また、ポリエステル・ポリエーテル型熱可塑性ポリエステルエラストマーを製造するための上記した芳香族ジカルボン酸のアルキルエステルとしては、例えば、ジメチルテレフタレート、ジメチルイソフタレート、ジメチルフタレート、2,6−ジメチルナフタレートなどのジメチルエステルなどを挙げることができ、これらの1種または2種以上を用いることができる。そのうちでも、ジメチルテレフタレートおよび/または2,6−ジメチルナフタレート、特にジメチルテレフタレートを主成分としたものが好ましく用いられる。
【0087】
ポリエステル・ポリエーテル型熱可塑性ポリエステルエラストマーを製造するための上記したポリアルキレンエーテルグリコールとしては、一般に数平均分子量が400〜6,000のものが使用され、そのうちでも数平均分子量が500〜4,000、特に600〜3,000のポリアルキレンエーテルグリコールを使用したものが好ましく用いられる。数平均分子量が400未満のポリアルキレンエーテルグリコールを用いて製造されたポリエステル・ポリエーテル型熱可塑性ポリエステルエラストマーは弾性が不足し、しかも破断強度が低い。一方、数平均分子量が6,000を超えるポリアルキレンエーテルグリコールを用いて製造されたポリエステル・ポリエーテル型熱可塑性ポリエステルエラストマーを熱可塑性エラストマー(III)として使用した場合は、熱可塑性重合体組成物内で相分離が生じて、熱可塑性重合体組成物の物性が低下する。
【0088】
ポリエステル・ポリエーテル型熱可塑性ポリエステルエラストマーの製造に用いられるポリアルキレンエーテルグリコールとしては、例えば、ポリエチレングリコール、ポリ(1,2−プロピレンエーテル)グリコール、ポリ(1,3−プロピレンエーテル)グリコール、ポリテトラメチレンエーテルグリコール、ポリヘキサメチレンエーテルグリコール、エチレンオキシドとプロピレンオキシドのブロックまたはランダム共重合体、エチレンオキシドとテトラヒドロフランのブロックまたはランダム共重合体などを挙げることができる。
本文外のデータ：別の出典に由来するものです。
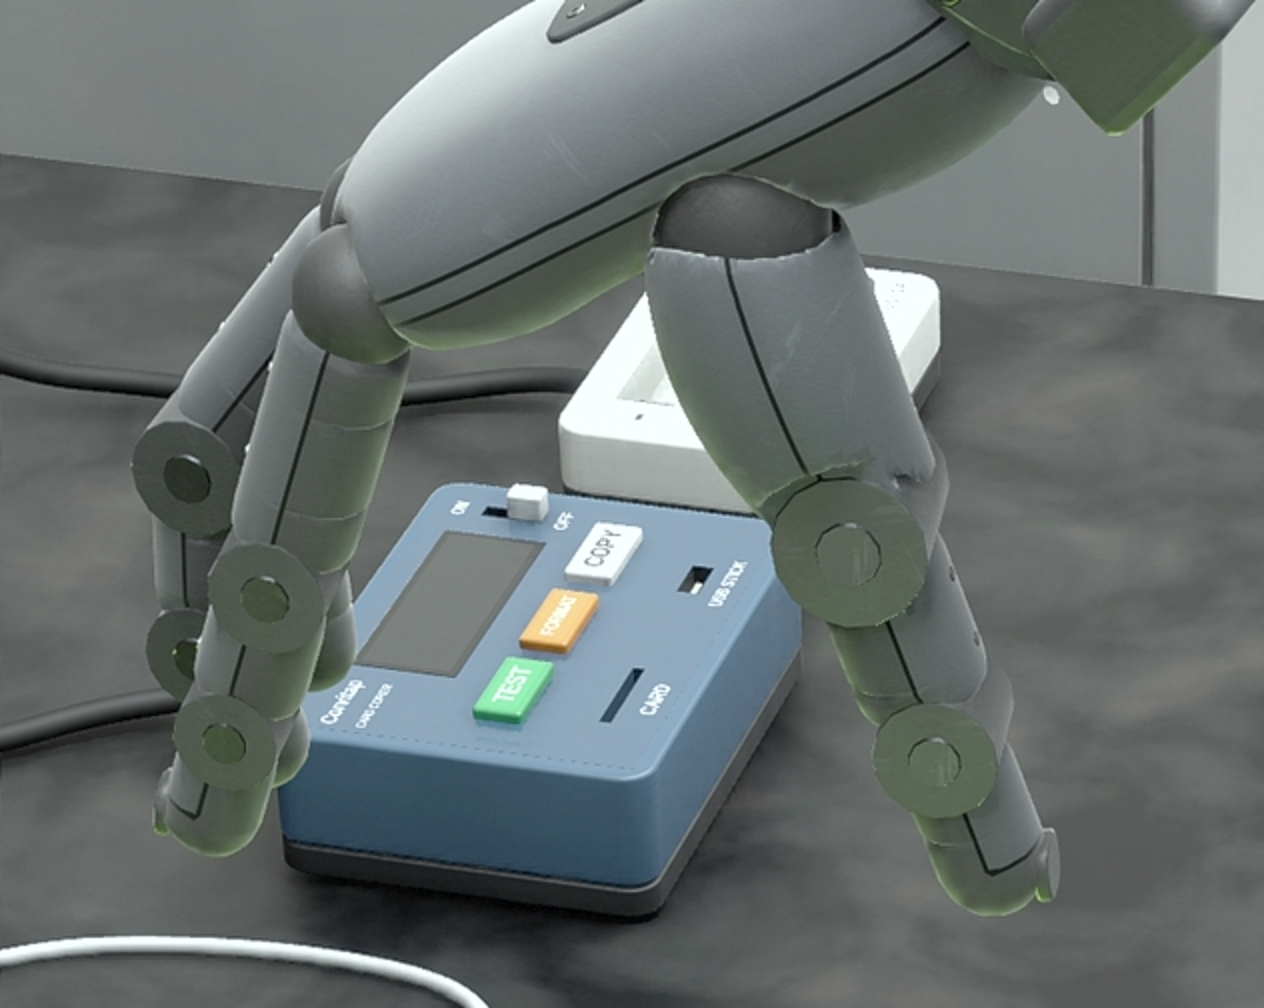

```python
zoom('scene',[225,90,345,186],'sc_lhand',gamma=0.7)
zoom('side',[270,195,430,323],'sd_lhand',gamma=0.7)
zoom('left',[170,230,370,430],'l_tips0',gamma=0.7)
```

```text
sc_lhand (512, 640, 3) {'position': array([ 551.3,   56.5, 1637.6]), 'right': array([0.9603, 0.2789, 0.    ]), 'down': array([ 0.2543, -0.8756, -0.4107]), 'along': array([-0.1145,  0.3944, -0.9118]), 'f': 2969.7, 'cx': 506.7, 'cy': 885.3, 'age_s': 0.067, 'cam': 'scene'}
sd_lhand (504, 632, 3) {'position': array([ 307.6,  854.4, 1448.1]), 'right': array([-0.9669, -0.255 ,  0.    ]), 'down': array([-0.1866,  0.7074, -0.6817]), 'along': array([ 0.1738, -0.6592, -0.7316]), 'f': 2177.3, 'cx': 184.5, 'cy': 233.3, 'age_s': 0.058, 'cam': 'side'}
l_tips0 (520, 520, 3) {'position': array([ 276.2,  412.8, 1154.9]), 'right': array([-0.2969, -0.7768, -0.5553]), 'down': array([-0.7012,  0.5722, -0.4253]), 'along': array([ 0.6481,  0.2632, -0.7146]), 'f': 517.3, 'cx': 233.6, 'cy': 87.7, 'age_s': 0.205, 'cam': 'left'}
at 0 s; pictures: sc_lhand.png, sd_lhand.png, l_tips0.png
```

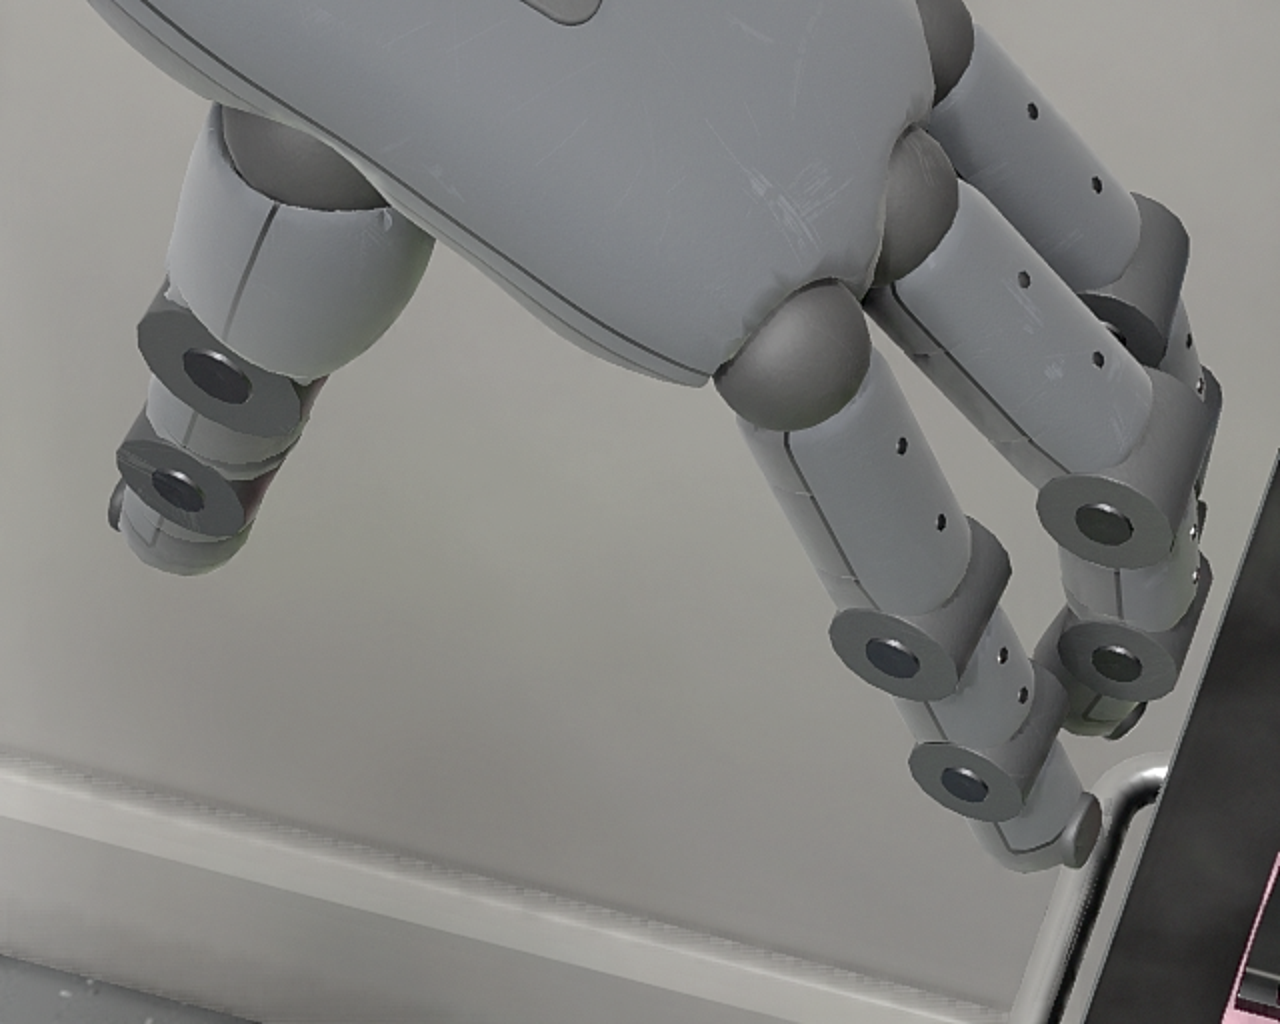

そのうちでも、ポリエステル・ポリエーテル型熱可塑性ポリエステルエラストマーはポリテトラメチレンエーテルグリコールを用いて形成されていることが好ましい。
【0089】
ポリエステル・ポリエーテル型熱可塑性ポリエステルエラストマーでは、その質量に対して、ポリアルキレンエーテルグリコールに由来する構造部分の含有量が5〜95質量%であることが好ましく、10〜85質量%であることがより好ましく、20〜80質量%であることが更に好ましい。ポリアルキレンエーテルグリコールに由来する構造部分の含有量が95質量%を超えると、縮重合によってポリエステル・ポリエーテル型熱可塑性ポリエステルエラストマーを得ることが困難になり易い。
【0090】
ポリエステル・ポリエーテル型熱可塑性ポリエステルエラストマーは、上記以外に、3官能のジオール、その他のジオールや他のジカルボン酸およびそのエステルを少量共重合して形成されていてもよく、さらにアジピン酸などの脂肪族ジカルボン酸、脂環族ジカルボン酸またはそれらのアルキルエステルなどを共重合成分として使用して形成されていてもよい。
【0091】
また、本発明の熱可塑性重合体組成物で用い得る、上記(ii)のポリエステル・ポリエステル型熱可塑性ポリエステルエラストマーでは、芳香族系結晶性ポリエステルよりなるハードセグメントは、ポリエステル・ポリエーテル型熱可塑性ポリエステルエラストマーにおける上記した芳香族ポリエステル(ハードセグメント)と同様のポリエステルから構成され、一方ソフトセグメントは脂肪族系ポリエステルから構成される。ソフトセグメントを構成する脂肪族ポリエステルとしては、脂肪族ジカルボン酸または脂環式ジカルボン酸と脂肪族ジオールとが縮合したポリエステルオリゴマー;脂肪族ラクトンまたは脂肪族モノオールカルボン酸から合成されたポリエステルオリゴマーを挙げることができる。
【0092】
ポリエステル・ポリエステル型熱可塑性ポリエステルエラストマーのソフトセグメントを構成する、脂肪族ジカルボン酸または脂環式ジカルボン酸と脂肪族ジオールとが縮合したポリエステルオリゴマーの例としては、1,4−シクロヘキサンジカルボン酸、1,2−シクロヘキサンジカルボン酸、ジシクロヘキシル−4,4′−ジカルボン酸等の脂環式ジカルボン酸またはコハク酸、シュウ酸、アジピン酸、セバシン酸などの脂肪族ジカルボン酸のうちの1種以上とエチレングリコール、プロピレングリコール、テトラメチレングリコール、ペンタメチレングリコールなどのジオールのうちの1種以上とが縮合したポリエステルオリゴマーを挙げることができる。
また、ポリエステル・ポリエステル型熱可塑性ポリエステルエラストマーのソフトセグメントを構成する、脂肪族ラクトンまたは脂肪族モノオールカルボン酸から合成されたポリエステルオリゴマーの例としては、ε−カプロラクトン、ω−オキシカプロン酸などから合成されたポリカプロラクトン系ポリエステルオリゴマーを挙げることができる。
【0093】
熱可塑性ポリエステルエラストマーを製造するためのエステル化反応、エステル交換反応、重縮合反応などは、常法に従って行うことができる。
エステル化反応またはエステル交換反応は、通常120〜250℃、好ましくは150〜230℃で行われる。また、重縮合反応は、通常1333Pa以下(10torr以下)の減圧下に、200〜280℃の温度で2〜6時間行われる。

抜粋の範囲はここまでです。